Unfortunately, substratum loans in themselves tell us little about the structure of the languages in question, and most of the ancient languages of Europe died out without ever having been written down. Etruscan is a notable exception, but this language may actually have been a relatively recent arrival from Anatolia. As such, the region of Europe with the best evidence for pre-Indo-European language is Spain: not only do we have Basque, there is also the extinct language of Iberian, which was written from around 500 BC to the beginning of the Christian Era. The Iberian scripts have been deciphered, but although there are around 2000 inscriptions the language remains very poorly understood; however, it is clearly non-Indo-European. It also shares several features with Basque; for instance, both Iberian and proto-Basque had no phonemic /m/ and no CR clusters (as in tray, glow, apron etc).

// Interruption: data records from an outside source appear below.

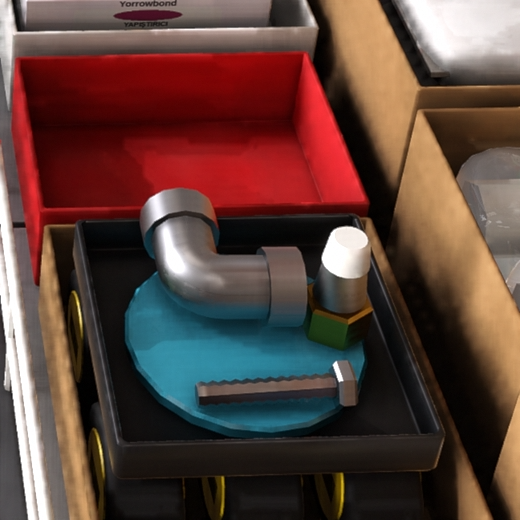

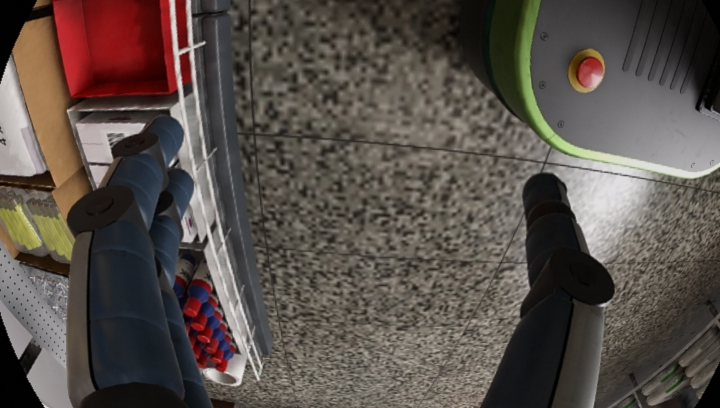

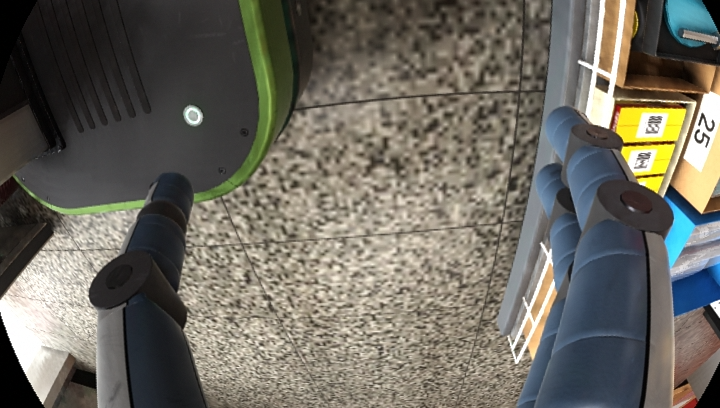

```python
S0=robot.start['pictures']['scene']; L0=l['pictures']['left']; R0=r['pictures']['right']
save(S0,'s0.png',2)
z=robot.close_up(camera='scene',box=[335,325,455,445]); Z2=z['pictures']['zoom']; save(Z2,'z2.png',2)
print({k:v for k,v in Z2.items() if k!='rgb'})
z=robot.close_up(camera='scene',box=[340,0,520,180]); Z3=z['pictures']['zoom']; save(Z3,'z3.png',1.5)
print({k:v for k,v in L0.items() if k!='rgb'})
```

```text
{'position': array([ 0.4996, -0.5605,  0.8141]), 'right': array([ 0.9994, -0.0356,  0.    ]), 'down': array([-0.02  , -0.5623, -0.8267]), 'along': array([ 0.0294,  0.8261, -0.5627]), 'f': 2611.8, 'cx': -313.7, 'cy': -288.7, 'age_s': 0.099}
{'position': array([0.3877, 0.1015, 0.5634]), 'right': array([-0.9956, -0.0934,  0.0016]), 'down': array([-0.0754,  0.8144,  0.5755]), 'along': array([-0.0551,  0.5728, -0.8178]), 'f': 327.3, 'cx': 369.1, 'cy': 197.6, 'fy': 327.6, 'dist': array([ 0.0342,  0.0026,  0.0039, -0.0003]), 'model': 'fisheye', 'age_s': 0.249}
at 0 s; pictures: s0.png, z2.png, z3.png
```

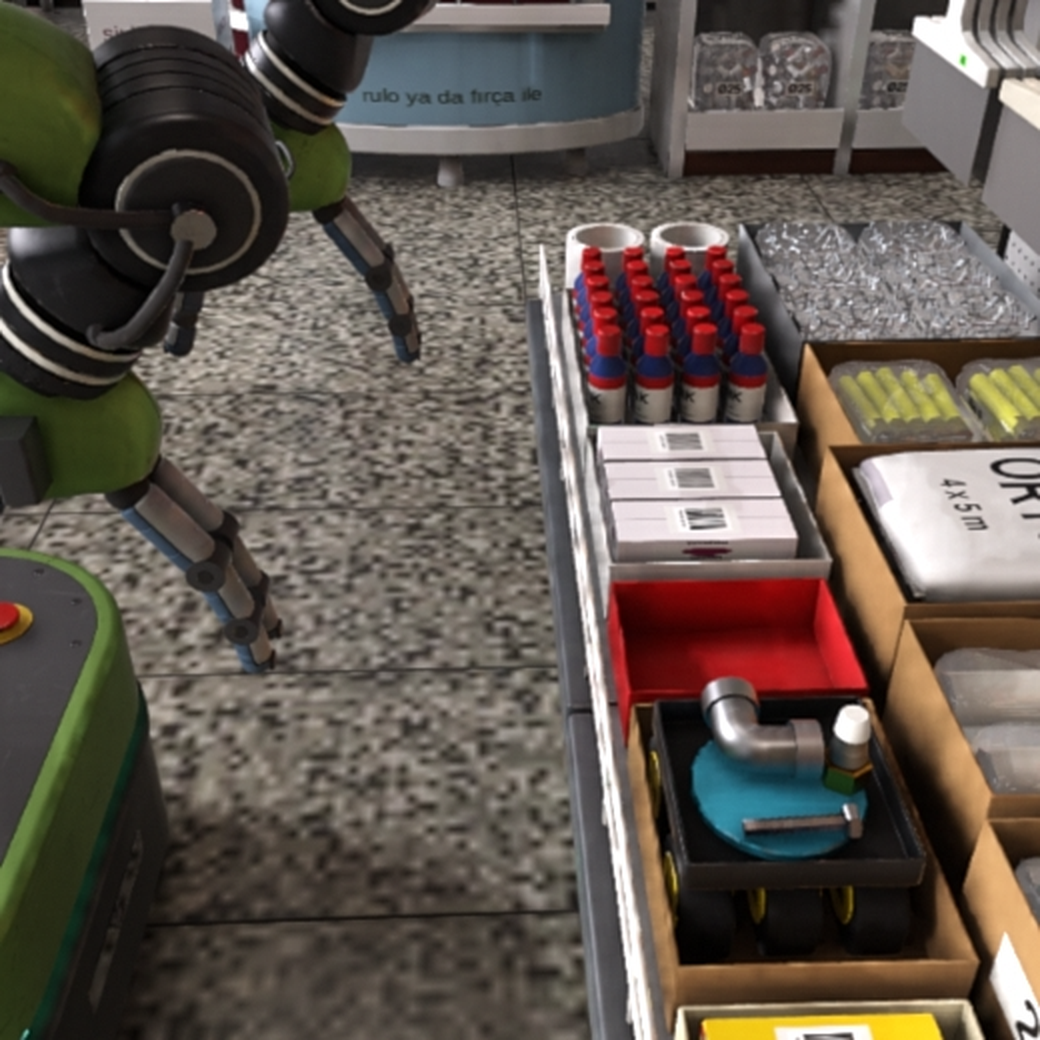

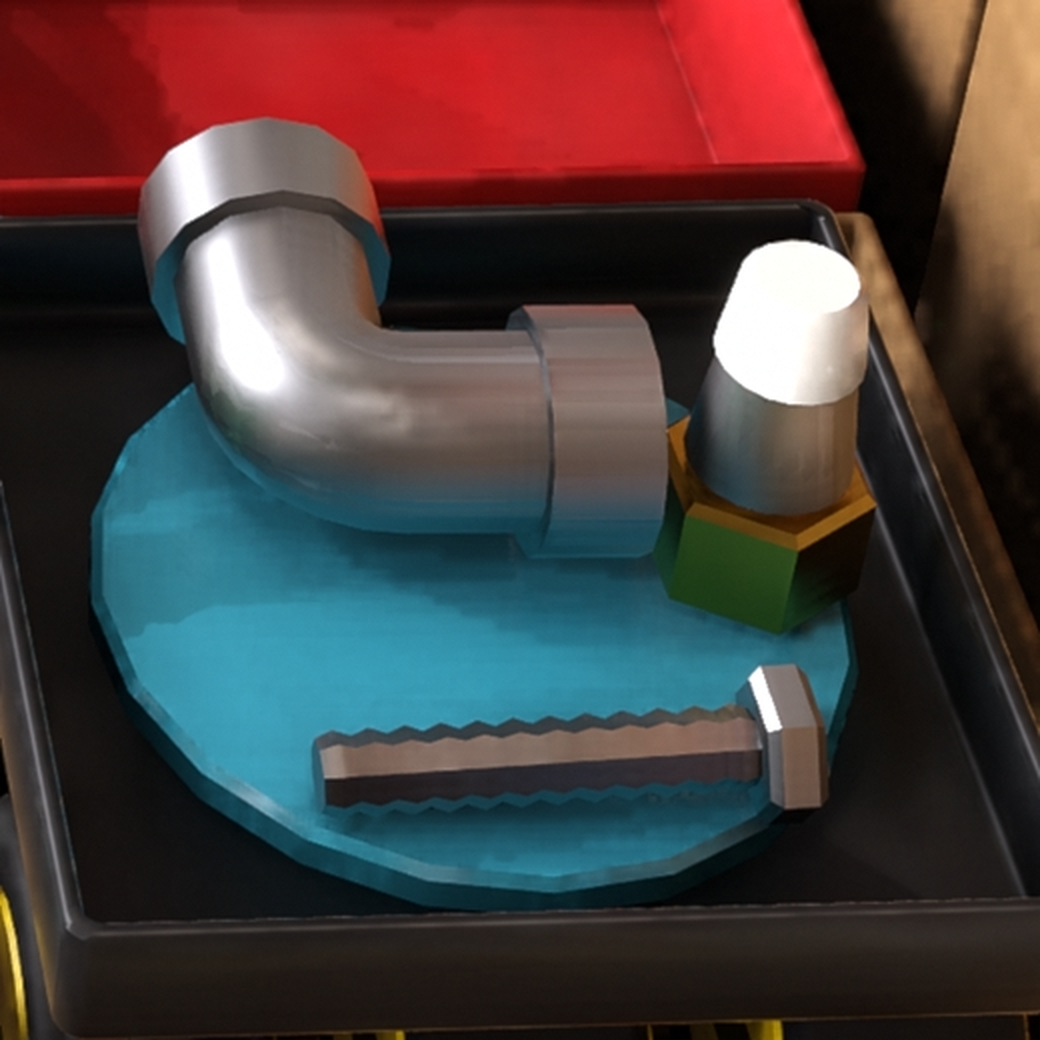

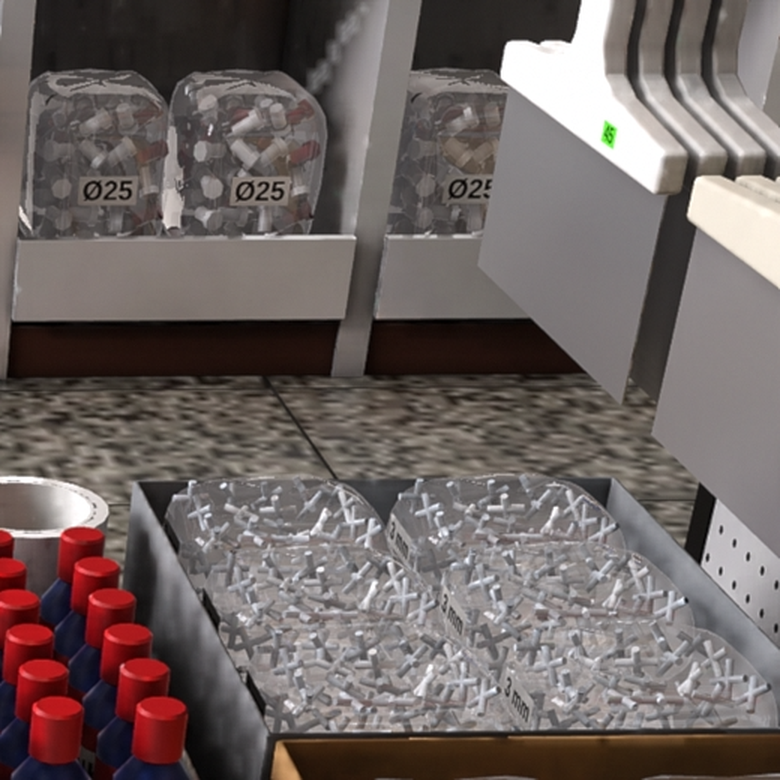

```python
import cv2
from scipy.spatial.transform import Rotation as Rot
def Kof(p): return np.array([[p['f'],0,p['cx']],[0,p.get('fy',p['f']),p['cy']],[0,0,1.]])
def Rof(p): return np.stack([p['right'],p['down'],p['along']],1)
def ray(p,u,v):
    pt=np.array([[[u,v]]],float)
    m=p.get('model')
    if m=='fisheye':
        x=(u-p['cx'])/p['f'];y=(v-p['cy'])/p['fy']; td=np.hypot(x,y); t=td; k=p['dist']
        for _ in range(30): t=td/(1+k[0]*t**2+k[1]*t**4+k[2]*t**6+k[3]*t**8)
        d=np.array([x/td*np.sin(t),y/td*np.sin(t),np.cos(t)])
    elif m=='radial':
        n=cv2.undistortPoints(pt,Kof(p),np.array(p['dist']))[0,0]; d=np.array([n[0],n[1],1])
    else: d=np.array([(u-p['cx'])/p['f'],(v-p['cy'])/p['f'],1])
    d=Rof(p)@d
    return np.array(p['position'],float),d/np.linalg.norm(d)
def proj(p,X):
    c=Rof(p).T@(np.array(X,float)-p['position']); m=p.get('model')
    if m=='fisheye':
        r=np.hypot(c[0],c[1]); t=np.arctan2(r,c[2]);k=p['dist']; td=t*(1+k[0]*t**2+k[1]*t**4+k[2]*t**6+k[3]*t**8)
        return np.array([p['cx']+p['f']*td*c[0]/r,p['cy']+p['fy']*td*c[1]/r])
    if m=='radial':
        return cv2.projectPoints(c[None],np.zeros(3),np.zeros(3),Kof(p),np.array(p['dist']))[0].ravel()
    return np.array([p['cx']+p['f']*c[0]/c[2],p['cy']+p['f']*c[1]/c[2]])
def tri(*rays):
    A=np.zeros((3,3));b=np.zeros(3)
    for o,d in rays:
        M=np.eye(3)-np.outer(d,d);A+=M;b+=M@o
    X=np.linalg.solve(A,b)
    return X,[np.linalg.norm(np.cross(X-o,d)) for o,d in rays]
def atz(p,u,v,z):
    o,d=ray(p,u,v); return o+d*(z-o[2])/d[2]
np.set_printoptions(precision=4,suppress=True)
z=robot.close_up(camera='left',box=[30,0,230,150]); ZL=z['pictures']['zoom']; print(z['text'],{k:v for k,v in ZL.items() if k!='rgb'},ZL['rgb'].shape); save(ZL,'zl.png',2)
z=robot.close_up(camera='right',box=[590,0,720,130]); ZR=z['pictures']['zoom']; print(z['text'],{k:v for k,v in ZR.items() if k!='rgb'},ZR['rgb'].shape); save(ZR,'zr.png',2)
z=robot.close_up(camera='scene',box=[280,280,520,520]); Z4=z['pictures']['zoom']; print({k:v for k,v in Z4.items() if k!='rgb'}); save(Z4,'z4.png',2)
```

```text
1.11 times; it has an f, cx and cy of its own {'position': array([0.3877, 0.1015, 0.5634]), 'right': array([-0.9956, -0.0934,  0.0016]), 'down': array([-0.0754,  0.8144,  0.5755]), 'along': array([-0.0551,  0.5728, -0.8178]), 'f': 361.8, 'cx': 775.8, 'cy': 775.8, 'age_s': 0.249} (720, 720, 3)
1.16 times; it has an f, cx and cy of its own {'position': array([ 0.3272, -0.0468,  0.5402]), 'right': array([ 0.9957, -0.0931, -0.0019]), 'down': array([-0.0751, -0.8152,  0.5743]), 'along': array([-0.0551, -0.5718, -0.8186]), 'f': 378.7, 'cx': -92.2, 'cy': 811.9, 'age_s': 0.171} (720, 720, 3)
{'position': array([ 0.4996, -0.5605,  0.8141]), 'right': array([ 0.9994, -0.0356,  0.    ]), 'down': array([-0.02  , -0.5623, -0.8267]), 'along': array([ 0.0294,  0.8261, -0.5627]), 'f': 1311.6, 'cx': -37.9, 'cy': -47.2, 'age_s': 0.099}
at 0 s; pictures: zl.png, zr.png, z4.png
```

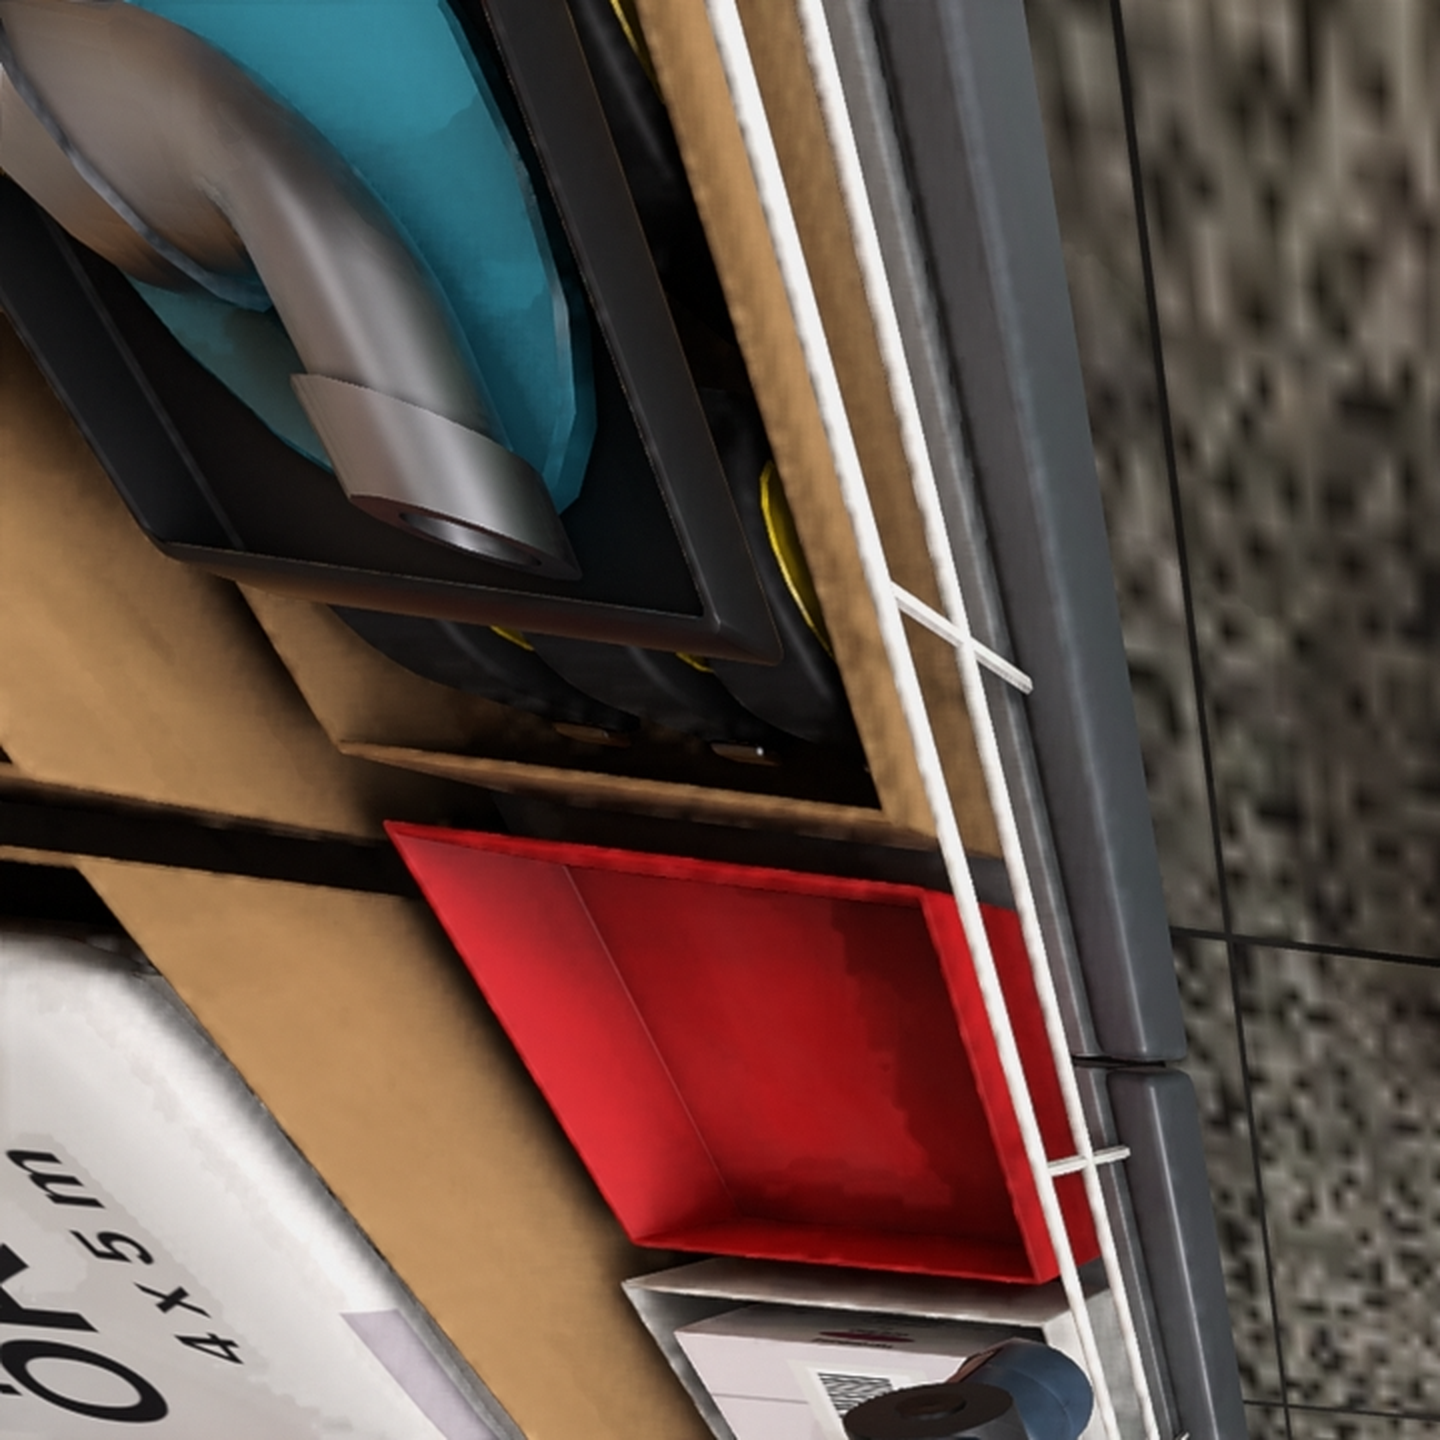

Some of these features are so unusual that their occurrence in both languages cannot be due to chance. It is not immediately clear whether these shared features are a sign of genetic relationship, or merely areal traits that may once have been shared by other neighbouring languages. However, recent breakthroughs in our understanding of the Iberian language make it necessary to reassess the question of the relationship between Basque and Iberian, which helps to improve our knowledge about the pre-Indo-European languages of Europe.
An equally important issue is the process of Indo-Europeanisation. The epigraphic evidence allows us to draw a fairly good linguistic map of Spain in the classical period, which shows that half the peninsula was already Indo-European speaking by the time the Romans arrived. These Celtiberian and Lusitanian languages must have entered the peninsula at some earlier date, but the details of how, when and where this took place are highly controversial. The new findings regarding Basque and Iberian have implications which may be crucial for this vexed question.